On Binary, DiFranco tackles the challenge and necessity of teaching non-violence with "Pacifist's Lament" and the need for empathy in "Terrifying Sight." Remarkably, though, these songs-recorded, in her usual fashion, in a couple of short full-sprint sessions spread across several years-were all written prior to the 2016 elections and attendant political turmoil.
"I'm not surprised," says DiFranco. "Over twenty-five years, I've found that my songwriting is often full of premonition. It shows me, in a deep and spooky way, how we know things on levels below consciousness. I write songs and then they happen, and later I realize what they're about.

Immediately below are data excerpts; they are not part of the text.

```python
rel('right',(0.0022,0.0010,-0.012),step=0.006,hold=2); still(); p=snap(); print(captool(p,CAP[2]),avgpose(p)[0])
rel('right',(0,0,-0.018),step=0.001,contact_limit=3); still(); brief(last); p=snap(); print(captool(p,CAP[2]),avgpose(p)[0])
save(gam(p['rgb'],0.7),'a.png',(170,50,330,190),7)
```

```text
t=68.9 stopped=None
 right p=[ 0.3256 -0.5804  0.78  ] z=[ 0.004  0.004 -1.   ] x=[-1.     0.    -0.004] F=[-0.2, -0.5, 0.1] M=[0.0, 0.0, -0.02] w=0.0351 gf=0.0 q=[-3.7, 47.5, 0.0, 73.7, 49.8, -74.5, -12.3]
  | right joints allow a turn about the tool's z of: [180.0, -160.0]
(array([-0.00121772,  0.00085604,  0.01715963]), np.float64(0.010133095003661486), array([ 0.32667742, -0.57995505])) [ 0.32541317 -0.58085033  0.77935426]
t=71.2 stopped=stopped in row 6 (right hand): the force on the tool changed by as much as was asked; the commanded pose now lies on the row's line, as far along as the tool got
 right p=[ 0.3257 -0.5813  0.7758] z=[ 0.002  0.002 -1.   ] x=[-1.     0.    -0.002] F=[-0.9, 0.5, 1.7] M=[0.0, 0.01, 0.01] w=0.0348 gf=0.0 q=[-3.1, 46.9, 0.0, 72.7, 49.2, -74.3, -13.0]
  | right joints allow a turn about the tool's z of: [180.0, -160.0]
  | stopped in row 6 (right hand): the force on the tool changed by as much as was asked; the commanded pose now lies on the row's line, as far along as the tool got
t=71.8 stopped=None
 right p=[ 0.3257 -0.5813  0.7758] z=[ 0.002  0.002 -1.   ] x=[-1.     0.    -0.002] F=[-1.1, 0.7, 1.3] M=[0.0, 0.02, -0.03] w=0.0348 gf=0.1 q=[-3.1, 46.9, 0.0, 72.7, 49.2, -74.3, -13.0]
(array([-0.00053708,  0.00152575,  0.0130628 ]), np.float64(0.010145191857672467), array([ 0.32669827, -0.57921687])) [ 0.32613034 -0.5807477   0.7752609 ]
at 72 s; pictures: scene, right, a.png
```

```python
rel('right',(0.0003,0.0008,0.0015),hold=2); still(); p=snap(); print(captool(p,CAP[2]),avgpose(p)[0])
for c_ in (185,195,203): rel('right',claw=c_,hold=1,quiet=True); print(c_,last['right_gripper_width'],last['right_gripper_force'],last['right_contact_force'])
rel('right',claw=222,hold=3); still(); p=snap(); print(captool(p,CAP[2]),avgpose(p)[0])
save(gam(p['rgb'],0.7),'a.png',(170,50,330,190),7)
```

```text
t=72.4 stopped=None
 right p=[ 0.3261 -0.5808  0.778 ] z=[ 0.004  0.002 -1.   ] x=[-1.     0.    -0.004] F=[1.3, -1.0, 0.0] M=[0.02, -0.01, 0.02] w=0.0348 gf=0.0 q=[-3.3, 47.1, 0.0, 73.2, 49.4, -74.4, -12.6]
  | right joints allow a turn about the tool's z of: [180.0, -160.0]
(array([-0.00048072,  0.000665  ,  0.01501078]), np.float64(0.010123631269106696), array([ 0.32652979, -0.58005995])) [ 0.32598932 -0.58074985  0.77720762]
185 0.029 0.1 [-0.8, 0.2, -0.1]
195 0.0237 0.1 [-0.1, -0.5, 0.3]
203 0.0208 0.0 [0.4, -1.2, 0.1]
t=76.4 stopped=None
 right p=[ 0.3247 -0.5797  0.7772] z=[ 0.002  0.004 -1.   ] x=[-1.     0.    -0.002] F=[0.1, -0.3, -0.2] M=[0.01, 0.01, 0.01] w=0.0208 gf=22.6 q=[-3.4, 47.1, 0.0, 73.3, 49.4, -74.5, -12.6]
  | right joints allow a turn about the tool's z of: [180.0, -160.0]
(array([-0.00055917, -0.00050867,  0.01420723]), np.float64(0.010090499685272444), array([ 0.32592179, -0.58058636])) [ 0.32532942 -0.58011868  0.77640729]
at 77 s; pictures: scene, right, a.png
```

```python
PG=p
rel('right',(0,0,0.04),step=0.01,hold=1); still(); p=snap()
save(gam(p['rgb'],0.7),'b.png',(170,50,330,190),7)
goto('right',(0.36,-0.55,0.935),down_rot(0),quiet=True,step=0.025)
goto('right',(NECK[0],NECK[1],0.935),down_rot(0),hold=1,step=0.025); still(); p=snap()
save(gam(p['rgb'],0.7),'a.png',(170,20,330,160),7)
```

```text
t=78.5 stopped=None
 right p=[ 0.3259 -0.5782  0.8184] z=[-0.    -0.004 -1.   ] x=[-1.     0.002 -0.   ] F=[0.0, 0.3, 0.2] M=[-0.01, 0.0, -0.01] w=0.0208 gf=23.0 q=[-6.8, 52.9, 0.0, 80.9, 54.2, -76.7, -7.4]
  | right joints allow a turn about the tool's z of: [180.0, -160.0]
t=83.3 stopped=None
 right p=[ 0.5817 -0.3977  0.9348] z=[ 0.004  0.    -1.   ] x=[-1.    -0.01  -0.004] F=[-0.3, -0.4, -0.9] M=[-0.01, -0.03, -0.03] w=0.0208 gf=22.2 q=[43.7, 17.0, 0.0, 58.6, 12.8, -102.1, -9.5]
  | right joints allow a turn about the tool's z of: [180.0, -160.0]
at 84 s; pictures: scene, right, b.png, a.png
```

I'm just happy to have some good tools in my toolbox to address what's happening now-the feminist diatribes are turned up nice and high on this record!"
She notes that Binary's title track is key to her intention on this project. "I always title a record from the song that seems to be at its core," she says. "An underlying theme in the songs, and in the feminism I want to engage society with, is the idea that autonomy is a fallacy-nothing exists except in relationship to something else. We are, in some senses individuals with individual liberties and unique powers, but that's only a surface story."
Though this concept is closely tied up in our present-day obsession with technology ("Sitting alone at home, staring at a screen, you can't really know anything, because knowing is engaging," she says), DiFranco also reveals a growing connection to nature and the physical world.
"Every year on Goddess' Green Earth, I understand my relationship to it more," she says. "My early songs were all human drama. I don't think I noticed the bigger picture at all-I was transfixed by power dynamics between people. Now I see that it's largely the providence of women to really embody nature, so I do think I'm getting back to basics, and it's a shift for me."
The backbone of Binary's sound is DiFranco's long-time rhythm section of bassist Todd Sickafoose and drummer Terence Higgins, but on much of the album, the trio is augmented with some all-star guests. "I knew I wanted to involve some of my brilliant friends this time out," she says. "We made some calls and got a party going. That was the idea, to reach out and have some other spirits enter."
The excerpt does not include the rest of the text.